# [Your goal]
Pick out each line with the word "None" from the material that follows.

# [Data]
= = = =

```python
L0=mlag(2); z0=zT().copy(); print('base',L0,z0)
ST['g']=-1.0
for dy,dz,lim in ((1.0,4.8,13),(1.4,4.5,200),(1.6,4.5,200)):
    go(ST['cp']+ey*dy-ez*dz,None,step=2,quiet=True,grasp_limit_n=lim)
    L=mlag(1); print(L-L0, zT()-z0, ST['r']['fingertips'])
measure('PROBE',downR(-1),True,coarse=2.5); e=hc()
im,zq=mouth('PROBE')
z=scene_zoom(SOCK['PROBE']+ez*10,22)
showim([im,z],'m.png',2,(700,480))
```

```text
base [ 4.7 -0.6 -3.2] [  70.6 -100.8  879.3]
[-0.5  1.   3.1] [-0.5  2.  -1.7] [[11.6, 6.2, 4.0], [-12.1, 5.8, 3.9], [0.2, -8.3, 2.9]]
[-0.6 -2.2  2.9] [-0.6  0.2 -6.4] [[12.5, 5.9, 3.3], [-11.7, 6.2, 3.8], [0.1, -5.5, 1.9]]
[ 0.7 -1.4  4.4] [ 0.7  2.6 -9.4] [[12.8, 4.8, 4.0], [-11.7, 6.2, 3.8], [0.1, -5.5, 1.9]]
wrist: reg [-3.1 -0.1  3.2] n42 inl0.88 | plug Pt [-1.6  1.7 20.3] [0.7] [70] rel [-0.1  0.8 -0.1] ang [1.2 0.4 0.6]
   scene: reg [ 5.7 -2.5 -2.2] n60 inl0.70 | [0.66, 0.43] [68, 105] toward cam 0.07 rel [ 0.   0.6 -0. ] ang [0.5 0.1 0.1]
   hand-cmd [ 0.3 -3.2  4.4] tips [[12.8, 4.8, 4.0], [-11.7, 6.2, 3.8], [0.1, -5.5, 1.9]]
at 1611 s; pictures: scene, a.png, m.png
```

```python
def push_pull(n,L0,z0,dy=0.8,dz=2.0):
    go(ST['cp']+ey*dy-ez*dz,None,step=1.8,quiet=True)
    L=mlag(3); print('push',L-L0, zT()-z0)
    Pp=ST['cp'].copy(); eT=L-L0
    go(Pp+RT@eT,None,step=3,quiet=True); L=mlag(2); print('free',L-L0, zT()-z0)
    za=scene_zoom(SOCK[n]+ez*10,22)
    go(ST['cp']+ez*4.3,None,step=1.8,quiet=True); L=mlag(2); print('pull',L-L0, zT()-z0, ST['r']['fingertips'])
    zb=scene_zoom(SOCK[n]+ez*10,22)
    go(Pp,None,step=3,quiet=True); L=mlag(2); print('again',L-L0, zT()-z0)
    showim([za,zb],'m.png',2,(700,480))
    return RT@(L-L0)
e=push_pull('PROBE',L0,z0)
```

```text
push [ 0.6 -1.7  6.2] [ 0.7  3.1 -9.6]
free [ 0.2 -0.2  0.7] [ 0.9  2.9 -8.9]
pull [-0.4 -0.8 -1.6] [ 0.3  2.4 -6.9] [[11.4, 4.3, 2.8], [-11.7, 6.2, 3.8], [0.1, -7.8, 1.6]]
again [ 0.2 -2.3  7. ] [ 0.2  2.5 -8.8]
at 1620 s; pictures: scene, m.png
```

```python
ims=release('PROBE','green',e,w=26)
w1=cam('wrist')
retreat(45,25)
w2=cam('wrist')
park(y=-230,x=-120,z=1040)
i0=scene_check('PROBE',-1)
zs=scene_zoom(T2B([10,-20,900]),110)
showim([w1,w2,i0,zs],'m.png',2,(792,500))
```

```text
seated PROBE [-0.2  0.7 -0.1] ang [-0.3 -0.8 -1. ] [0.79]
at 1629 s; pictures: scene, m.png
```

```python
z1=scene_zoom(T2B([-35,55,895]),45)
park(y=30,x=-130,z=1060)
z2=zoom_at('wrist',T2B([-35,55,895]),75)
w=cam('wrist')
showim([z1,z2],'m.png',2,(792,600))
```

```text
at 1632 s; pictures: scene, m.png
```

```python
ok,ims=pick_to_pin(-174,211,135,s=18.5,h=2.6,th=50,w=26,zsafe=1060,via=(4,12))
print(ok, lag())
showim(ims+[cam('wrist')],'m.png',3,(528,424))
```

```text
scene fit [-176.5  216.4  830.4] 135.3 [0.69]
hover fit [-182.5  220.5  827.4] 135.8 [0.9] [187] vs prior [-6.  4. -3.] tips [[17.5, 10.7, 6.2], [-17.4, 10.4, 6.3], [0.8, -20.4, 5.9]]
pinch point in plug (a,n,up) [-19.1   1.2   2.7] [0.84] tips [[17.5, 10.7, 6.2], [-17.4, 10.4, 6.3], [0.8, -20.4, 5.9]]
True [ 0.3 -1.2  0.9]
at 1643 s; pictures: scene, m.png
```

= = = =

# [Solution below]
    go(ST['cp']+ey*dy-ez*dz,None,step=2,quiet=True,grasp_limit_n=lim)
    go(ST['cp']+ey*dy-ez*dz,None,step=1.8,quiet=True)
    go(Pp+RT@eT,None,step=3,quiet=True); L=mlag(2); print('free',L-L0, zT()-z0)
    go(ST['cp']+ez*4.3,None,step=1.8,quiet=True); L=mlag(2); print('pull',L-L0, zT()-z0, ST['r']['fingertips'])
    go(Pp,None,step=3,quiet=True); L=mlag(2); print('again',L-L0, zT()-z0)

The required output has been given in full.